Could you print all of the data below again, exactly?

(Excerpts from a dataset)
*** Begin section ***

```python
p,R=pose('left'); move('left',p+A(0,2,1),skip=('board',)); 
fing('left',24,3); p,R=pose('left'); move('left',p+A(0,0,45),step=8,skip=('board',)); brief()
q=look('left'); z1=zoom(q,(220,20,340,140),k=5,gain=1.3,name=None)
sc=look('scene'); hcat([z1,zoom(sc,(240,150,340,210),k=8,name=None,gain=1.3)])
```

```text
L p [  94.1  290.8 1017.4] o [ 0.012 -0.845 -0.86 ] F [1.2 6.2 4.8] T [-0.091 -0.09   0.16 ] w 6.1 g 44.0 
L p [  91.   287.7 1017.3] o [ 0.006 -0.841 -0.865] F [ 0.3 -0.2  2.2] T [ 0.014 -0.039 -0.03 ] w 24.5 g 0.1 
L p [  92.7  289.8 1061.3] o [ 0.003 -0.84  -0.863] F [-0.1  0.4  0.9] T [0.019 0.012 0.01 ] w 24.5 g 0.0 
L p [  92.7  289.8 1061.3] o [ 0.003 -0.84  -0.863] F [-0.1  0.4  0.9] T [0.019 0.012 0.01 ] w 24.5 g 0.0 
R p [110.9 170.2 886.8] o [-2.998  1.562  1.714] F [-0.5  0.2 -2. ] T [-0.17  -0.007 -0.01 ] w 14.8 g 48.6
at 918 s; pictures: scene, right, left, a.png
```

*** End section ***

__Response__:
```python
p,R=pose('left'); move('left',p+A(0,2,1),skip=('board',)); 
fing('left',24,3); p,R=pose('left'); move('left',p+A(0,0,45),step=8,skip=('board',)); brief()
q=look('left'); z1=zoom(q,(220,20,340,140),k=5,gain=1.3,name=None)
sc=look('scene'); hcat([z1,zoom(sc,(240,150,340,210),k=8,name=None,gain=1.3)])
```

```text
L p [  94.1  290.8 1017.4] o [ 0.012 -0.845 -0.86 ] F [1.2 6.2 4.8] T [-0.091 -0.09   0.16 ] w 6.1 g 44.0 
L p [  91.   287.7 1017.3] o [ 0.006 -0.841 -0.865] F [ 0.3 -0.2  2.2] T [ 0.014 -0.039 -0.03 ] w 24.5 g 0.1 
L p [  92.7  289.8 1061.3] o [ 0.003 -0.84  -0.863] F [-0.1  0.4  0.9] T [0.019 0.012 0.01 ] w 24.5 g 0.0 
L p [  92.7  289.8 1061.3] o [ 0.003 -0.84  -0.863] F [-0.1  0.4  0.9] T [0.019 0.012 0.01 ] w 24.5 g 0.0 
R p [110.9 170.2 886.8] o [-2.998  1.562  1.714] F [-0.5  0.2 -2. ] T [-0.17  -0.007 -0.01 ] w 14.8 g 48.6
at 918 s; pictures: scene, right, left, a.png
```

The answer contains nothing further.